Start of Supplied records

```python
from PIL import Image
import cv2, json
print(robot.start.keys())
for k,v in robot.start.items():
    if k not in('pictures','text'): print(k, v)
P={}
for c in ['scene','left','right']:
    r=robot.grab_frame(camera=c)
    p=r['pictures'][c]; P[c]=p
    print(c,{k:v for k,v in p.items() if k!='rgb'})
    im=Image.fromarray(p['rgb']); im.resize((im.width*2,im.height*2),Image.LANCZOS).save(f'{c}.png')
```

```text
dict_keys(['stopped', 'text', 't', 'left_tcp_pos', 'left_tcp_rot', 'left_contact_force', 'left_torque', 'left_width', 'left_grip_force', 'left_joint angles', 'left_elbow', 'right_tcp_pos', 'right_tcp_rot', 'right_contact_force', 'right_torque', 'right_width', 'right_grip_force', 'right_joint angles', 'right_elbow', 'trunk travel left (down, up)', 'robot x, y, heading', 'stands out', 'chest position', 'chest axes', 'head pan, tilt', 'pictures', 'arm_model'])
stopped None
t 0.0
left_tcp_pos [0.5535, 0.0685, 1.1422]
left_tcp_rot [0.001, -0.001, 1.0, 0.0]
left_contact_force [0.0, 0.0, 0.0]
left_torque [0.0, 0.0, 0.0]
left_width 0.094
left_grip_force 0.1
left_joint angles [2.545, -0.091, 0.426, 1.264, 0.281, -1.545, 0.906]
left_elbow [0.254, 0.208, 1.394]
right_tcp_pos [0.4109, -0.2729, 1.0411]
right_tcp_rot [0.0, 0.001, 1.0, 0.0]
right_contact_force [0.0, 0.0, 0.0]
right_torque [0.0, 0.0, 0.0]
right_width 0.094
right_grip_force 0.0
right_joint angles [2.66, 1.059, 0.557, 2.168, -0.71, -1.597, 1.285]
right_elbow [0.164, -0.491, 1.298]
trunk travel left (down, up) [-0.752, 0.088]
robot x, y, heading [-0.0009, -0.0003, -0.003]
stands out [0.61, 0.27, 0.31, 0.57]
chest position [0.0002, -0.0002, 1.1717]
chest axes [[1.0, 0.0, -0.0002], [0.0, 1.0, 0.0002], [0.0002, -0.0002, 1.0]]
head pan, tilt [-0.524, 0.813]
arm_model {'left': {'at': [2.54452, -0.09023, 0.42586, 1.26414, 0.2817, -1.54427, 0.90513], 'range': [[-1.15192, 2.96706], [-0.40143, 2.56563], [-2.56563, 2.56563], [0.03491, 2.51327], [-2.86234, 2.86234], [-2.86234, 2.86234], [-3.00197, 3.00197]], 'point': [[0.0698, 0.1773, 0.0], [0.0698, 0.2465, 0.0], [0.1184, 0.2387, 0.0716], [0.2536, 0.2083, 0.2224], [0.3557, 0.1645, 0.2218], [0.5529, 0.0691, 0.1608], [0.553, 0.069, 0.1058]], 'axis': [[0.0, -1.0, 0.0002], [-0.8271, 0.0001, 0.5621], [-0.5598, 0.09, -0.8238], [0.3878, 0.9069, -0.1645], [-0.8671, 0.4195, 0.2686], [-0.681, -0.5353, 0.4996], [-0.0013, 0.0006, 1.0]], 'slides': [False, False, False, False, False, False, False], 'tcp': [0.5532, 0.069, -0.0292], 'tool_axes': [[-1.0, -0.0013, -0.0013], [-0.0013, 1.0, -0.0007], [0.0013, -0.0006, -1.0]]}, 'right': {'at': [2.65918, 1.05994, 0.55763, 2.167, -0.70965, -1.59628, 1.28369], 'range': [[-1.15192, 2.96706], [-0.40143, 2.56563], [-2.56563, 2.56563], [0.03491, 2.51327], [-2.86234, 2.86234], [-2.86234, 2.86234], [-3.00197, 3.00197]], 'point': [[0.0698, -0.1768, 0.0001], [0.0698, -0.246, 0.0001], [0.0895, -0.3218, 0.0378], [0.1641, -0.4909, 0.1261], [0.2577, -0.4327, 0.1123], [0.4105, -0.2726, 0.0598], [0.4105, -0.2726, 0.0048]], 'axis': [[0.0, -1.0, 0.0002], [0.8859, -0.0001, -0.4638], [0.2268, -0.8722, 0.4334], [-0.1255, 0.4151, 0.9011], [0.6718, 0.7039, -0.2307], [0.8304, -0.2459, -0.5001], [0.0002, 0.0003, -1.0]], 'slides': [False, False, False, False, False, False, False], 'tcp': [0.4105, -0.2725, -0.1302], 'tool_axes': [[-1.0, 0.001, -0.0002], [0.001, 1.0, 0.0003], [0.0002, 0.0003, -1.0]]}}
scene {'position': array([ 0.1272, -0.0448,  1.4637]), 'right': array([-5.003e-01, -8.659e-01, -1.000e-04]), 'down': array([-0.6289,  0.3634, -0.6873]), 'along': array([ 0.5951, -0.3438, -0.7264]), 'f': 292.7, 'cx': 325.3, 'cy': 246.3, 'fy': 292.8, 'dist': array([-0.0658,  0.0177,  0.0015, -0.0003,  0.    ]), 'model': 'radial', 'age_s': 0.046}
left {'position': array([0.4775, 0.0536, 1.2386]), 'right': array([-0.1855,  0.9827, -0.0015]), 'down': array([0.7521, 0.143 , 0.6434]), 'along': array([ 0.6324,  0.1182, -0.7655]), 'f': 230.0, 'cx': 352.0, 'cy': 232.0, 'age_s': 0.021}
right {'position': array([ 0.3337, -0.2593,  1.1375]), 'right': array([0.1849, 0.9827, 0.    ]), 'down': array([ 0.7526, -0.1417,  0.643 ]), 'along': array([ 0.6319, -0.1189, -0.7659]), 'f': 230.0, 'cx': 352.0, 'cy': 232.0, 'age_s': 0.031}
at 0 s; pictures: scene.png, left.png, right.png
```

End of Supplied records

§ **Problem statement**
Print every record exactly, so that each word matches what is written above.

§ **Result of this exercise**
```python
from PIL import Image
import cv2, json
print(robot.start.keys())
for k,v in robot.start.items():
    if k not in('pictures','text'): print(k, v)
P={}
for c in ['scene','left','right']:
    r=robot.grab_frame(camera=c)
    p=r['pictures'][c]; P[c]=p
    print(c,{k:v for k,v in p.items() if k!='rgb'})
    im=Image.fromarray(p['rgb']); im.resize((im.width*2,im.height*2),Image.LANCZOS).save(f'{c}.png')
```

```text
dict_keys(['stopped', 'text', 't', 'left_tcp_pos', 'left_tcp_rot', 'left_contact_force', 'left_torque', 'left_width', 'left_grip_force', 'left_joint angles', 'left_elbow', 'right_tcp_pos', 'right_tcp_rot', 'right_contact_force', 'right_torque', 'right_width', 'right_grip_force', 'right_joint angles', 'right_elbow', 'trunk travel left (down, up)', 'robot x, y, heading', 'stands out', 'chest position', 'chest axes', 'head pan, tilt', 'pictures', 'arm_model'])
stopped None
t 0.0
left_tcp_pos [0.5535, 0.0685, 1.1422]
left_tcp_rot [0.001, -0.001, 1.0, 0.0]
left_contact_force [0.0, 0.0, 0.0]
left_torque [0.0, 0.0, 0.0]
left_width 0.094
left_grip_force 0.1
left_joint angles [2.545, -0.091, 0.426, 1.264, 0.281, -1.545, 0.906]
left_elbow [0.254, 0.208, 1.394]
right_tcp_pos [0.4109, -0.2729, 1.0411]
right_tcp_rot [0.0, 0.001, 1.0, 0.0]
right_contact_force [0.0, 0.0, 0.0]
right_torque [0.0, 0.0, 0.0]
right_width 0.094
right_grip_force 0.0
right_joint angles [2.66, 1.059, 0.557, 2.168, -0.71, -1.597, 1.285]
right_elbow [0.164, -0.491, 1.298]
trunk travel left (down, up) [-0.752, 0.088]
robot x, y, heading [-0.0009, -0.0003, -0.003]
stands out [0.61, 0.27, 0.31, 0.57]
chest position [0.0002, -0.0002, 1.1717]
chest axes [[1.0, 0.0, -0.0002], [0.0, 1.0, 0.0002], [0.0002, -0.0002, 1.0]]
head pan, tilt [-0.524, 0.813]
arm_model {'left': {'at': [2.54452, -0.09023, 0.42586, 1.26414, 0.2817, -1.54427, 0.90513], 'range': [[-1.15192, 2.96706], [-0.40143, 2.56563], [-2.56563, 2.56563], [0.03491, 2.51327], [-2.86234, 2.86234], [-2.86234, 2.86234], [-3.00197, 3.00197]], 'point': [[0.0698, 0.1773, 0.0], [0.0698, 0.2465, 0.0], [0.1184, 0.2387, 0.0716], [0.2536, 0.2083, 0.2224], [0.3557, 0.1645, 0.2218], [0.5529, 0.0691, 0.1608], [0.553, 0.069, 0.1058]], 'axis': [[0.0, -1.0, 0.0002], [-0.8271, 0.0001, 0.5621], [-0.5598, 0.09, -0.8238], [0.3878, 0.9069, -0.1645], [-0.8671, 0.4195, 0.2686], [-0.681, -0.5353, 0.4996], [-0.0013, 0.0006, 1.0]], 'slides': [False, False, False, False, False, False, False], 'tcp': [0.5532, 0.069, -0.0292], 'tool_axes': [[-1.0, -0.0013, -0.0013], [-0.0013, 1.0, -0.0007], [0.0013, -0.0006, -1.0]]}, 'right': {'at': [2.65918, 1.05994, 0.55763, 2.167, -0.70965, -1.59628, 1.28369], 'range': [[-1.15192, 2.96706], [-0.40143, 2.56563], [-2.56563, 2.56563], [0.03491, 2.51327], [-2.86234, 2.86234], [-2.86234, 2.86234], [-3.00197, 3.00197]], 'point': [[0.0698, -0.1768, 0.0001], [0.0698, -0.246, 0.0001], [0.0895, -0.3218, 0.0378], [0.1641, -0.4909, 0.1261], [0.2577, -0.4327, 0.1123], [0.4105, -0.2726, 0.0598], [0.4105, -0.2726, 0.0048]], 'axis': [[0.0, -1.0, 0.0002], [0.8859, -0.0001, -0.4638], [0.2268, -0.8722, 0.4334], [-0.1255, 0.4151, 0.9011], [0.6718, 0.7039, -0.2307], [0.8304, -0.2459, -0.5001], [0.0002, 0.0003, -1.0]], 'slides': [False, False, False, False, False, False, False], 'tcp': [0.4105, -0.2725, -0.1302], 'tool_axes': [[-1.0, 0.001, -0.0002], [0.001, 1.0, 0.0003], [0.0002, 0.0003, -1.0]]}}
scene {'position': array([ 0.1272, -0.0448,  1.4637]), 'right': array([-5.003e-01, -8.659e-01, -1.000e-04]), 'down': array([-0.6289,  0.3634, -0.6873]), 'along': array([ 0.5951, -0.3438, -0.7264]), 'f': 292.7, 'cx': 325.3, 'cy': 246.3, 'fy': 292.8, 'dist': array([-0.0658,  0.0177,  0.0015, -0.0003,  0.    ]), 'model': 'radial', 'age_s': 0.046}
left {'position': array([0.4775, 0.0536, 1.2386]), 'right': array([-0.1855,  0.9827, -0.0015]), 'down': array([0.7521, 0.143 , 0.6434]), 'along': array([ 0.6324,  0.1182, -0.7655]), 'f': 230.0, 'cx': 352.0, 'cy': 232.0, 'age_s': 0.021}
right {'position': array([ 0.3337, -0.2593,  1.1375]), 'right': array([0.1849, 0.9827, 0.    ]), 'down': array([ 0.7526, -0.1417,  0.643 ]), 'along': array([ 0.6319, -0.1189, -0.7659]), 'f': 230.0, 'cx': 352.0, 'cy': 232.0, 'age_s': 0.031}
at 0 s; pictures: scene.png, left.png, right.png
```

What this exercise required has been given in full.